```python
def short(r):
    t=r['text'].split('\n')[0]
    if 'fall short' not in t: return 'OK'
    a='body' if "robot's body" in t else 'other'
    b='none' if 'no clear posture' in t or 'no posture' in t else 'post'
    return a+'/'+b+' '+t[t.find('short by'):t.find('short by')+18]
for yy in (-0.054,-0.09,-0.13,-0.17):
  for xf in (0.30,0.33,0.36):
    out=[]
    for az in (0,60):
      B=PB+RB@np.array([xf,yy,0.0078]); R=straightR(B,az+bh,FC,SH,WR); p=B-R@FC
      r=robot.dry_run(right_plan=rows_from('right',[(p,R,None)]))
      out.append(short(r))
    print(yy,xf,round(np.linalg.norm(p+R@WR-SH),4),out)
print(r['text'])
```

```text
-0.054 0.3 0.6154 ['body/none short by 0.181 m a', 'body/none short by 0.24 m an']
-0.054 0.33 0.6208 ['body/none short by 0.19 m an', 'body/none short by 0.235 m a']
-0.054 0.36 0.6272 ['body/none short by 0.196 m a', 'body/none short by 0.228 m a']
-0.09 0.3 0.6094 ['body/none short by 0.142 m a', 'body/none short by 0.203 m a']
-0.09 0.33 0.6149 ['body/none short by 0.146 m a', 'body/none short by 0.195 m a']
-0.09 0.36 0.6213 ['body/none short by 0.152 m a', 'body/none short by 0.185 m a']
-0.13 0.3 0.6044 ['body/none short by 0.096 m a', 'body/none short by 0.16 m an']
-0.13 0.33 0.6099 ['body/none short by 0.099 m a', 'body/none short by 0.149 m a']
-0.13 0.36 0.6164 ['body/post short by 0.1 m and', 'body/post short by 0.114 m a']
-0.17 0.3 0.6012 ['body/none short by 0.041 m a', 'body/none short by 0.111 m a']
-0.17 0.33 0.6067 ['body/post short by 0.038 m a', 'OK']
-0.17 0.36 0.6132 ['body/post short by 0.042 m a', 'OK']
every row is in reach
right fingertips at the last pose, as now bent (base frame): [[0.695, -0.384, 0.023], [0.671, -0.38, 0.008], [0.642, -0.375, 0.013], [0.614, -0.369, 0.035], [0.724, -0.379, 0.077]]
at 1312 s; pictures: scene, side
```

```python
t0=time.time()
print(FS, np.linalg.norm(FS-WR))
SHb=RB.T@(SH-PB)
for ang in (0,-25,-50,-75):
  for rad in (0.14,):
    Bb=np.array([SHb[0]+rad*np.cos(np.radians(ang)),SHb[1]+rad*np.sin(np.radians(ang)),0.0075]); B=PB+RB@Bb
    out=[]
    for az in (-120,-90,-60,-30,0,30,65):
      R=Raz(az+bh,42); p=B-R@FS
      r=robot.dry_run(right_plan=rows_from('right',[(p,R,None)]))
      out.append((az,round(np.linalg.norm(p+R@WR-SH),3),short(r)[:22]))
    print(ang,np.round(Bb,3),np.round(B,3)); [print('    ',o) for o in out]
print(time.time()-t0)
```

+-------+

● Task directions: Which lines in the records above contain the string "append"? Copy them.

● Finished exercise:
      out.append(short(r))
      out.append((az,round(np.linalg.norm(p+R@WR-SH),3),short(r)[:22]))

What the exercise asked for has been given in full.